Clayton, Dubilier & Rice (http://www.claytondubilier.com/index.php) is a private-equity firm for those who believe in making money the “old-fashioned way,” by improving things. Early in my own career I had an opportunity to learn some tricks of the trade from CD&R as a young MBA grad who had the opportunity to do some research on how they work. Their track record was recently highlighted by The Economist:
Private-equity nabobs bristle at being dubbed mere financiers. Piling debt onto companies’ balance-sheets is only a small part of what leveraged buy-outs are about, they insist. Improving the workings of the businesses they take over is just as core to their calling, if not more so. Much of their pleading is public-relations bluster. Clever financial ploys are what have made billionaires of the industry’s veterans. “Operational improvement” in a portfolio company has often meant little more than promising colossal bonuses to sitting chief executives if they meet ambitious growth targets. That model is still prevalent today.
One shop which can plausibly claim to stand out from the crowd is Clayton, Dubilier & Rice (CD&R). Despite being among the oldest buy-out firms—founded in 1978—it is smaller and has a lower profile than younger rivals such as Carlyle or Blackstone. It has a bench filled with former bosses from the likes of GE, Unilever or Gap, whom it deploys to oversee its companies. These gurus usually chaperone day-to-day managers as chairmen of the board. If that doesn’t work out, they themselves take on the chief executive’s mantle, at least for a while.
CD&R seems to have done a good job of revitalizing businesses. A study by Duff & Phelps, an advisory group, claims that margins at firms taken over by CD&R improve at double the rate of industry peers. A notable early success was IBM’s typewriter-and-printer division, later known as Lexmark, which had an uncertain future when CD&R bought it in 1991. Repositioning it into laser printers more than doubled its value in six years.

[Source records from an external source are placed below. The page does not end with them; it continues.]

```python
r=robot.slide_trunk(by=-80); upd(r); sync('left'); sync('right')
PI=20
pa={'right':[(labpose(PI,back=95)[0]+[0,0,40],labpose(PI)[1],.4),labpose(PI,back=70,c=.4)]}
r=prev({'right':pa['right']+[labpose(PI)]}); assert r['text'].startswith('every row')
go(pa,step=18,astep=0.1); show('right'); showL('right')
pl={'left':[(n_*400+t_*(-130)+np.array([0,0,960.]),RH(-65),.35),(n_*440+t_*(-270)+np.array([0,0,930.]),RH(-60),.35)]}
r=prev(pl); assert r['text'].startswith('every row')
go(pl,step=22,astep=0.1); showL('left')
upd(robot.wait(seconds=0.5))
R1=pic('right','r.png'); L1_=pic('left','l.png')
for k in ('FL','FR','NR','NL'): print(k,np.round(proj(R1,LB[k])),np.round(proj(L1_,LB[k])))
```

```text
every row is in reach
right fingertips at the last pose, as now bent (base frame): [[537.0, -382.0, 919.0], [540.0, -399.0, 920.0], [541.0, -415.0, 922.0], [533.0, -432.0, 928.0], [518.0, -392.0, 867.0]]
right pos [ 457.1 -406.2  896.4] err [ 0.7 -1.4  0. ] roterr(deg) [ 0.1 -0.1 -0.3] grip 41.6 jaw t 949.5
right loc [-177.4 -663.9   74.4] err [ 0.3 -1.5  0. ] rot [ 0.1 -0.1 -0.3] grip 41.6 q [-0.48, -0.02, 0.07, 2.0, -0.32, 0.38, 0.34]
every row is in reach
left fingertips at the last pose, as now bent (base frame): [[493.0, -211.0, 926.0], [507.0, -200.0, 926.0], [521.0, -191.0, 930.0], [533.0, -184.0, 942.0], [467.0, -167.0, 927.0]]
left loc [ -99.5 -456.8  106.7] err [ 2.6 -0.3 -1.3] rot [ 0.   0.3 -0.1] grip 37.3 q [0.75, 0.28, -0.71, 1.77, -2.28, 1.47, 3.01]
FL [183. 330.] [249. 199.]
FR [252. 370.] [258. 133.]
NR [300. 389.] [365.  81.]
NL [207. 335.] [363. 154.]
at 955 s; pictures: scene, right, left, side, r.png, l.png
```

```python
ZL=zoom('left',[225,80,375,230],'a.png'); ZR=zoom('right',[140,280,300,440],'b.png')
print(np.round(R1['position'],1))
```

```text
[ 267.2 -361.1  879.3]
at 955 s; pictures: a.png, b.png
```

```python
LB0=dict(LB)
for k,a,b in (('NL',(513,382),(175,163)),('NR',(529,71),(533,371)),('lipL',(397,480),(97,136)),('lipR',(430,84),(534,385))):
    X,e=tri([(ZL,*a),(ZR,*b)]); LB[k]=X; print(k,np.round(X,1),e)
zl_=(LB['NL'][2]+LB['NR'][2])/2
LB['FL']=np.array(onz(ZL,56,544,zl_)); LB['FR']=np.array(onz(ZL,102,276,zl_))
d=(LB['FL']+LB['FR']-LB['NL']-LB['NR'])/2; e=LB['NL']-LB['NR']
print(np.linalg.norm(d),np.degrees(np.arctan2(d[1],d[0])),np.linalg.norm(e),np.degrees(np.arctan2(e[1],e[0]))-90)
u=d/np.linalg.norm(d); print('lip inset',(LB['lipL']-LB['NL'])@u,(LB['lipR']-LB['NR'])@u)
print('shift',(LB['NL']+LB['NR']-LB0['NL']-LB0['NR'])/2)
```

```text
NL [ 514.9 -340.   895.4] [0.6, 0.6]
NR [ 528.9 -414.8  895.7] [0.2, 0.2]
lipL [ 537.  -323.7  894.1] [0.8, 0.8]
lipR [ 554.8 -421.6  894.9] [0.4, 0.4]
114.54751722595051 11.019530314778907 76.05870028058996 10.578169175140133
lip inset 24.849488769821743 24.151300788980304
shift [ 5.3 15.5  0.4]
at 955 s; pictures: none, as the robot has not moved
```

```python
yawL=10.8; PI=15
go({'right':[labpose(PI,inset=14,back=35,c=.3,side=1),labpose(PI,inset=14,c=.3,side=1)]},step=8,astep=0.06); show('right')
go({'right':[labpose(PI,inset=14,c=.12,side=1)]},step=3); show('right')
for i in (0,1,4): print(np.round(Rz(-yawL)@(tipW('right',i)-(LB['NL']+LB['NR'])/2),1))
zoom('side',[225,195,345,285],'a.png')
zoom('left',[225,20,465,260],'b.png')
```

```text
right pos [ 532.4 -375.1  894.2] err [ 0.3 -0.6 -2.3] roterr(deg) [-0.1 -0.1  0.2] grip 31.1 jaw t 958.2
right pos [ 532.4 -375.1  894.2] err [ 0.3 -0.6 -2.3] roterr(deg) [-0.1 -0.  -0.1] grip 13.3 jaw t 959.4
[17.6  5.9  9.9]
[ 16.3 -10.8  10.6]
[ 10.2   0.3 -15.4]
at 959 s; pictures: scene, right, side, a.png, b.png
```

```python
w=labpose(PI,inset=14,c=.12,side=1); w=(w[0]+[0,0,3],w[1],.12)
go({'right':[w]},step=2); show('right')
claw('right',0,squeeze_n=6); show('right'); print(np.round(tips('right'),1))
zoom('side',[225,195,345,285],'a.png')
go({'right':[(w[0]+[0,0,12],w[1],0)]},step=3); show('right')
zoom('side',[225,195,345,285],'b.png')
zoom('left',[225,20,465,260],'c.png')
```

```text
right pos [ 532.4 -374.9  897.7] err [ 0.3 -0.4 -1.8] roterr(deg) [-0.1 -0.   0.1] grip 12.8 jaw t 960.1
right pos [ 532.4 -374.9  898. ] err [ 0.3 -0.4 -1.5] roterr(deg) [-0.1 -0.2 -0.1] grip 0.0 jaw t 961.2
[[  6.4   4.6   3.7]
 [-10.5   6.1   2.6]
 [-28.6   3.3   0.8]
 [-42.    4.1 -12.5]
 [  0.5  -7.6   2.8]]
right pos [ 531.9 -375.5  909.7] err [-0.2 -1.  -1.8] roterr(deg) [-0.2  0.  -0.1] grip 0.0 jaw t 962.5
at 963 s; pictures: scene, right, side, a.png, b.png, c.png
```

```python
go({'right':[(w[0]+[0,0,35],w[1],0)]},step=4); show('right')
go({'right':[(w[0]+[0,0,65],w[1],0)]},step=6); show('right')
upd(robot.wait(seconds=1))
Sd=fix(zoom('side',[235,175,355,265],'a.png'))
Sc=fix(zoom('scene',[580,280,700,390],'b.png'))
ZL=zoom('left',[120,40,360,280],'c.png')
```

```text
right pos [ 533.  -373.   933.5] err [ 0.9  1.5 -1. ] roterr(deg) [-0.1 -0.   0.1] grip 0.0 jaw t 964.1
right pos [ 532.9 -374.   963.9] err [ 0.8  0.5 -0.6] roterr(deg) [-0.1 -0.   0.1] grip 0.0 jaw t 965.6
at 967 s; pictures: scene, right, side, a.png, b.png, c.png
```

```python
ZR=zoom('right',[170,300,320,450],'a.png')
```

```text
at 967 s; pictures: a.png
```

More recently CD&R revamped Kinko’s, a chain of copying shops it bought in 1996, by consolidating 127 subsidiaries into a single company and selling it on to FedEx. Alongside Carlyle and Merrill Lynch, it carved out Hertz, a car-hire firm, from Ford in 2005. Having merged it with Dollar Thrifty, a rival, it sold its remaining stake last month, generating an annual return of 33%. Among its more recent purchases are two retailers for which it is planning expansion into Europe: B&M Retail, a British discount retailer now chaired by Sir Terry Leahy, a former Tesco boss turned CD&R adviser; and David’s Bridal, an American purveyor of wedding paraphernalia now chaired by Paul Pressler, once of Gap. Jack Welch, GE’s former chairman, helps find new investments and gauge the progress of existing ones.
Although rival private-equity firms also surround themselves with former industry bigwigs, they are often salaried guns for hire rather than partners entitled to a slice of the firm’s profits. In-house operations experts play second fiddle to the financiers who structure and execute the takeovers. In contrast, CD&R says their operations aces get between a third and a half of the profits on the entire pool of investments made by the firm.
The focus on operational improvement reflects the firm’s origins. Eugene Clayton and Martin Dubilier were corporate chiefs who first set up shop as a crisis-management firm in 1976. Joe Rice, who stepped down as chairman last year, joined later to help structure the financial end of deals. Even he seemed to doubt the relevance of financial wizardry to the firm’s success. “The buy-out business is not brain surgery,” he once said. “You don’t have to be amazingly adept at financial matters.”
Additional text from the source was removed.